The fascist leaders' antagonism to communism has been misinterpreted as an affinity for capitalism. In fact, fascists' anticommunism was motivated by a belief that in the collectivist milieu of early-twentieth-century Europe, communism was its closest rival for people's allegiance. As with communism, under fascism, every citizen was regarded as an employee and tenant of the totalitarian, party-dominated state. Consequently, it was the state's prerogative to use force, or the threat of it, to suppress even peaceful opposition.

If a formal architect of fascism can be identified, it is Benito Mussolini, the onetime Marxist editor who, caught up in nationalist fervor, broke with the left as World War I approached and became Italy's leader in 1922. Mussolini distinguished fascism from liberal capitalism in his 1928 autobiography:

The citizen in the Fascist State is no longer a selfish individual who has the anti-social right of rebelling against any law of the Collectivity. The Fascist State with its corporative conception puts men and their possibilities into productive work and interprets for them the duties they have to fulfill. (p. 280)

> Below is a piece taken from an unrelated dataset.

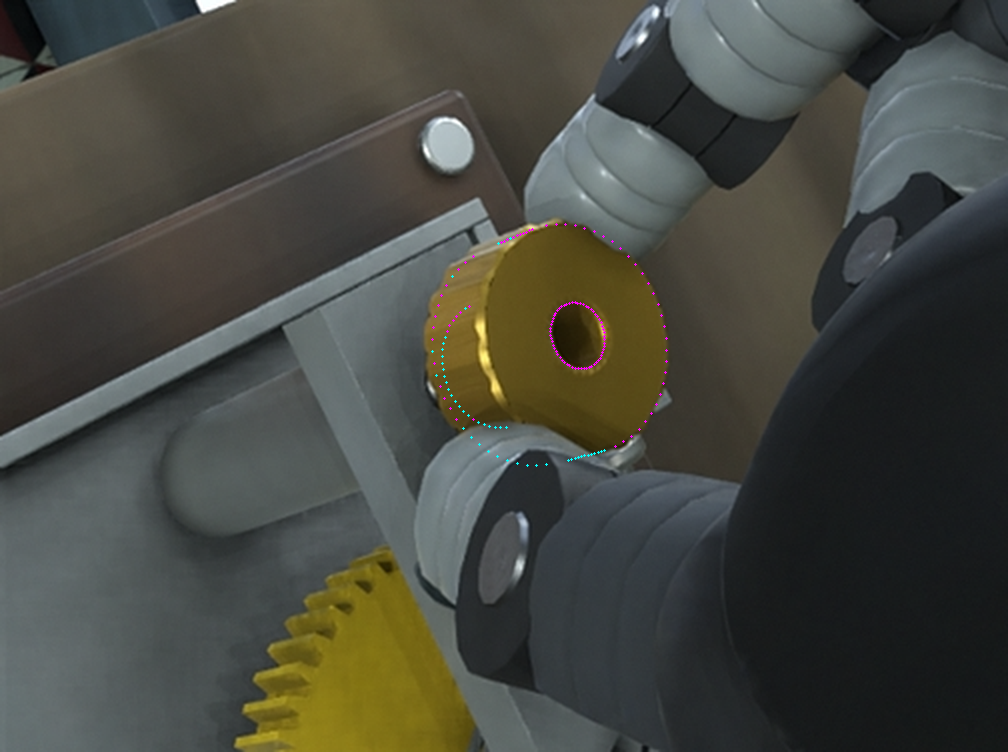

Before his foray into imperialism in 1935, Mussolini was often praised by prominent Americans and Britons, including Winston Churchill, for his economic program.

Similarly, Adolf Hitler, whose National Socialist (Nazi) Party adapted fascism to Germany beginning in 1933, said:

The state should retain supervision and each property owner should consider himself appointed by the state. It is his duty not to use his property against the interests of others among his own people. This is the crucial matter. The Third Reich will always retain its right to control the owners of property. (Barkai 1990, pp. 26–27)

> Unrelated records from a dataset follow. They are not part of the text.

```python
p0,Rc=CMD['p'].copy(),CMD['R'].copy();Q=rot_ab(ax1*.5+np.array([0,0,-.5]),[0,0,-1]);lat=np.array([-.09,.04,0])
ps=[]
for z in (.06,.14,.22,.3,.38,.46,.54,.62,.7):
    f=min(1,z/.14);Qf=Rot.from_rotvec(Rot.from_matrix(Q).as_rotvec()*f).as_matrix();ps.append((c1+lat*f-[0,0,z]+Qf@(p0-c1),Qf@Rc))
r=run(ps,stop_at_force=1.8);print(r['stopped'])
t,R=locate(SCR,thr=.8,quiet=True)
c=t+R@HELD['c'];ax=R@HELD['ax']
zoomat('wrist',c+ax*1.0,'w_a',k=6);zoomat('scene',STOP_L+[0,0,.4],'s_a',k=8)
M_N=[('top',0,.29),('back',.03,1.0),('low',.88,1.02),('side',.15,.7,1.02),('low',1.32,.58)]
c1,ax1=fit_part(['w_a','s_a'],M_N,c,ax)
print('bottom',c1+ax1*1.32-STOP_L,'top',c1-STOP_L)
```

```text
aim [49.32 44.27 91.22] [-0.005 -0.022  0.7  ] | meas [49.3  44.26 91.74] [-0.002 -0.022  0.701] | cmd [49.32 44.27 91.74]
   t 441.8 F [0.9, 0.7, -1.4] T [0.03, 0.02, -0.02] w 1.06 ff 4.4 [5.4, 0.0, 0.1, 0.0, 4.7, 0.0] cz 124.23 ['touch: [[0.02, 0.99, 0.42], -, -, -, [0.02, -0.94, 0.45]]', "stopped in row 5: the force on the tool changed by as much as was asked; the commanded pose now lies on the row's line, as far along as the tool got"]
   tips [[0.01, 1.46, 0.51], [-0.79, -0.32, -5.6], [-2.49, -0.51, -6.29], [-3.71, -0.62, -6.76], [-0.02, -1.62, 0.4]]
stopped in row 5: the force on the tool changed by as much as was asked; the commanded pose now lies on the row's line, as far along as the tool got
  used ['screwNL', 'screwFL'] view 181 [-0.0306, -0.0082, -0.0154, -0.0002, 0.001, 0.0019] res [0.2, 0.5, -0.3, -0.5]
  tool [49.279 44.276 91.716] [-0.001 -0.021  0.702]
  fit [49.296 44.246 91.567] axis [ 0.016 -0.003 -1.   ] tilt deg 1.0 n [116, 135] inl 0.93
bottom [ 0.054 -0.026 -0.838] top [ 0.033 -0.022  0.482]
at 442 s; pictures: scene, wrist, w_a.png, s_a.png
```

Both nations exhibited elaborate planning schemes for their economies in order to carry out the state's objectives. Mussolini's corporate state "consider[ed] private initiative in production the most effective instrument to protect national interests" (Basch 1937, p. 97). But the meaning of "initiative" differed significantly from its meaning in a market economy. Labor and management were organized into twenty-two industry and trade "corporations," each with Fascist Party members as senior participants. The corporations were consolidated into a National Council of Corporations; however, the real decisions were made by state agencies such as the Instituto per la Ricosstruzione Industriale, which held shares in industrial, agricultural, and real estate enterprises, and the Instituto Mobiliare, which controlled the nation's credit.

Hitler's regime eliminated small corporations and made membership in cartels mandatory.1 The Reich Economic Chamber was at the top of a complicated bureaucracy comprising nearly two hundred organizations organized along industry, commercial, and craft lines, as well as several national councils. The Labor Front, an extension of the Nazi Party, directed all labor matters, including wages and assignment of workers to particular jobs. Labor conscription was inaugurated in 1938. Two years earlier, Hitler had imposed a four-year plan to shift the nation's economy to a war footing. In Europe during this era, Spain, Portugal, and Greece also instituted fascist economies.

In the United States, beginning in 1933, the constellation of government interventions known as the New Deal had features suggestive of the corporate state. The National Industrial Recovery Act created code authorities and codes of practice that governed all aspects of manufacturing and commerce. The National Labor Relations Act made the federal government the final arbiter in labor issues. The Agricultural Adjustment Act introduced central planning to farming. The object was to reduce competition and output in order to keep prices and incomes of particular groups from falling during the Great Depression.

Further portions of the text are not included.